Monday, May 17, 2010

eCard still not working

Still no progress with accessing the pension and social security applications with my e-Card.

Federal pension plan (PVA) still gives a $fourletterword about the new Mocca client.

And Austria (or its government) still brags about being #1 in e-government.... yeah, right... 'course...

Sunday, May 09, 2010

Thunderbird 3.1 beta 2 out

Finally the beta2 for the new Thunderbird release (no, just an update, actually) is out[2].

It brings 2 important features:

a) the Lightning nightly updates only work with TB3.1 beta for a couple of weeks now... so finally I am up-to-date again with Lightning as well.

b) the fully indexed search introduced in Thunderbird 3 was great, but what annoyed me ever so slightly, was that they used the same search field for filtering and searching and you had to select from the drop-down what you actually wanted to do (filter the current folder view or search all over the mail boxes).


Cumbersome, at least.

Now with TB3.1 they split those into two... a filter bar and a search bar.
Search is hot-keyed [1] with Ctrl-K (kind of a standard anyway) and filter with Ctrl-F (which is mnemonically OK).
Although the filter bar takes away some space from the folder pane, it is worthwhile (to me). You can always hide it again. Not sure if I can make use of the quick filters for unread/starred/contact/... but let's just see.

What still strikes me as odd, that in the ... uhm ... message pane action area (?) ... not sure what it's real name is... you know, that one here, the one that way introduced with TB3...

Ok...that one.
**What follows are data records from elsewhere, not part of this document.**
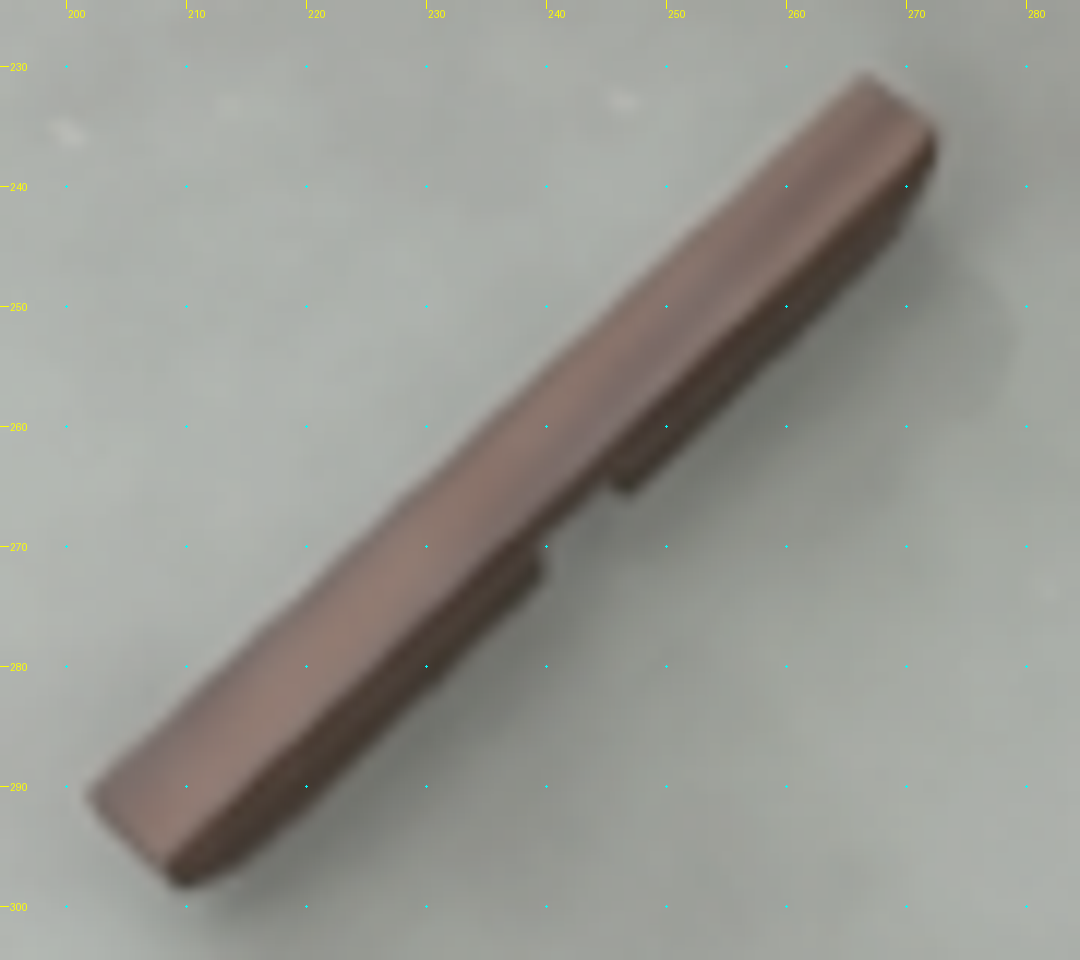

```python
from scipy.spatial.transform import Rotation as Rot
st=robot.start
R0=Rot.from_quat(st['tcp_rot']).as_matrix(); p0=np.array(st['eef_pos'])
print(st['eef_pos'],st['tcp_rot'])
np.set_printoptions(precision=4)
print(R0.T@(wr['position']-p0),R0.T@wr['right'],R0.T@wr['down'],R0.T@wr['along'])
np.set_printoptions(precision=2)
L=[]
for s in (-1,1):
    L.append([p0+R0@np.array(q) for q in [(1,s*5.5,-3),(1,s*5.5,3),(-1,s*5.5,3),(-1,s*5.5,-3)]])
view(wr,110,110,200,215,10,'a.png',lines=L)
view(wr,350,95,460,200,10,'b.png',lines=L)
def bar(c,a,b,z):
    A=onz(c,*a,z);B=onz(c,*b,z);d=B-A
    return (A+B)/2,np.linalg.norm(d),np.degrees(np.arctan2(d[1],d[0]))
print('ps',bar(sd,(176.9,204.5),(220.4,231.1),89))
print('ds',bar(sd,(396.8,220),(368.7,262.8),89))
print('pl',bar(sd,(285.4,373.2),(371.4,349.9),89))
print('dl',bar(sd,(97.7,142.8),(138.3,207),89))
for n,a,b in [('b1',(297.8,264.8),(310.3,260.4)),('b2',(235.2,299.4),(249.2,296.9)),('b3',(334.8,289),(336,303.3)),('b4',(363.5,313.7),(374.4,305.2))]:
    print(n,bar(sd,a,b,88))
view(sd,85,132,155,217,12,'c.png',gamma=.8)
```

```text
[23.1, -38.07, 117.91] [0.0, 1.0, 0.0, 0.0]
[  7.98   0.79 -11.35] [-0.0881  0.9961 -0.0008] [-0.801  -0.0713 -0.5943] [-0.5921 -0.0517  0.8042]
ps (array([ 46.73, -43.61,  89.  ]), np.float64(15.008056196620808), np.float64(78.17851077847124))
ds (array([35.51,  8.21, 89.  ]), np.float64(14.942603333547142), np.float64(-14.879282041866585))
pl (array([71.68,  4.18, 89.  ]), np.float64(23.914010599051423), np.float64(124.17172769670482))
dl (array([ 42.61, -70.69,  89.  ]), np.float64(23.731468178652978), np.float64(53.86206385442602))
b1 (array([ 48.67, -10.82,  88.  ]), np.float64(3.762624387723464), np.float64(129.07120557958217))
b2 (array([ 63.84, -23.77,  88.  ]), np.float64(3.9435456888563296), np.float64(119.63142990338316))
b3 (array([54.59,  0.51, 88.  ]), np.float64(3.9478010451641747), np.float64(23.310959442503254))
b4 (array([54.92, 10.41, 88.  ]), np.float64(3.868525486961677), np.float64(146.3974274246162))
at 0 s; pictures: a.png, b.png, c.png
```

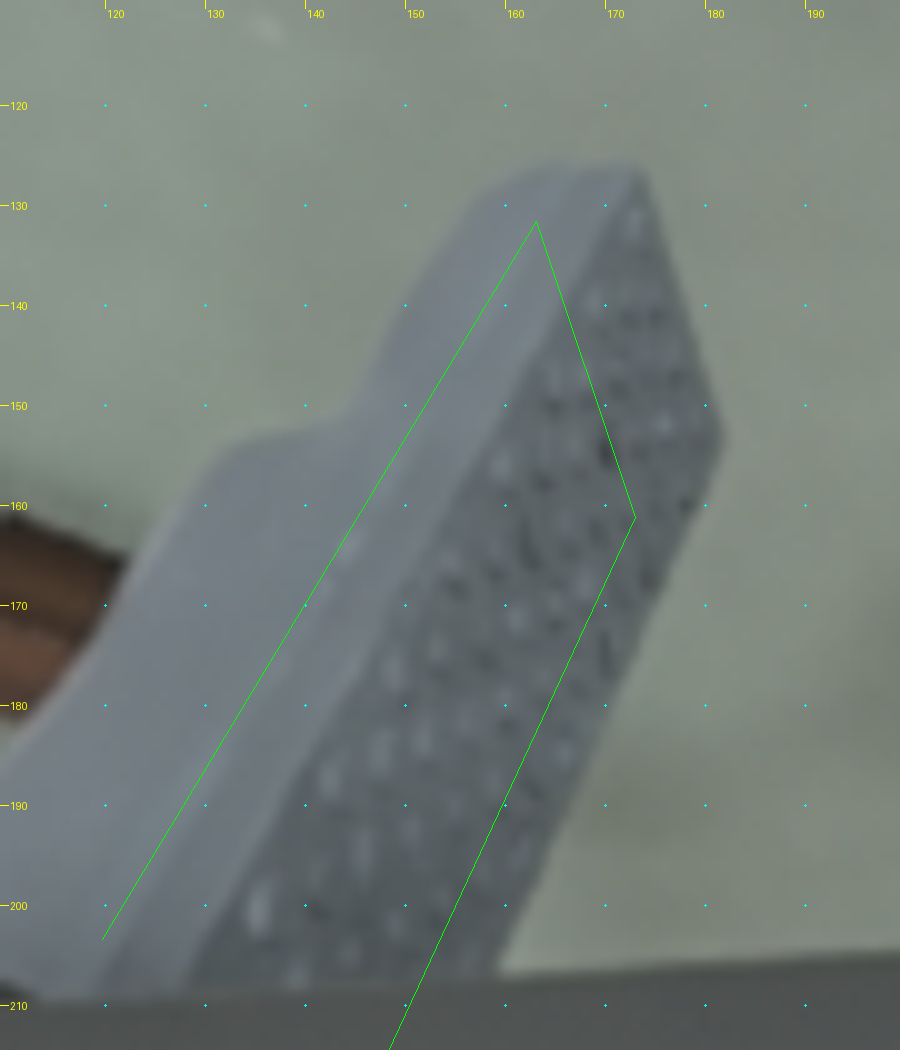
So well they are still missing a "File" or "Move to" action there. Do I really have to hack it into TB with an extension ?

Also they are still missing the Favorite sub-menu in the Move to context menu... only recent folders there... what would be so favored with my favorite folders, if not being a frequent move-to-target.

Still, TB3.1b2 seems quite stable... production grade, it'd say...

---
[1] not sure if this is a verb... well now it is.
[2] download here

Friday, May 07, 2010

Date - sortable

This is to all the people who include a date in a file name or document name (and there are good reasons for doing so... simple way of versioning).

Is this really so hard to format a date so that it is sortable?

That would be year first, then month, then day (of month) - just like ISO 8601 says it should be. year-month-day or year/month/day ... whichever separator you prefer...[1]
And please - numeric only.

So please, do not include a name of the month, because then April appears before February. And the sort order would be locale/language dependent. Not a good idea.

So no "Apr-27th" in a file name please (I've seen that).
Just make it "2010-04-27".

That's sortable. Everywhere.

Come to think of it: in that regard the rather awkward American way of writing a day (month/day) does make sense all of a sudden... still month/day/year is totally pointless.

Thanks for listening.

You can go back to what you were doing.

--
[1] but stick to it. No point in using - in one file name and / in the other.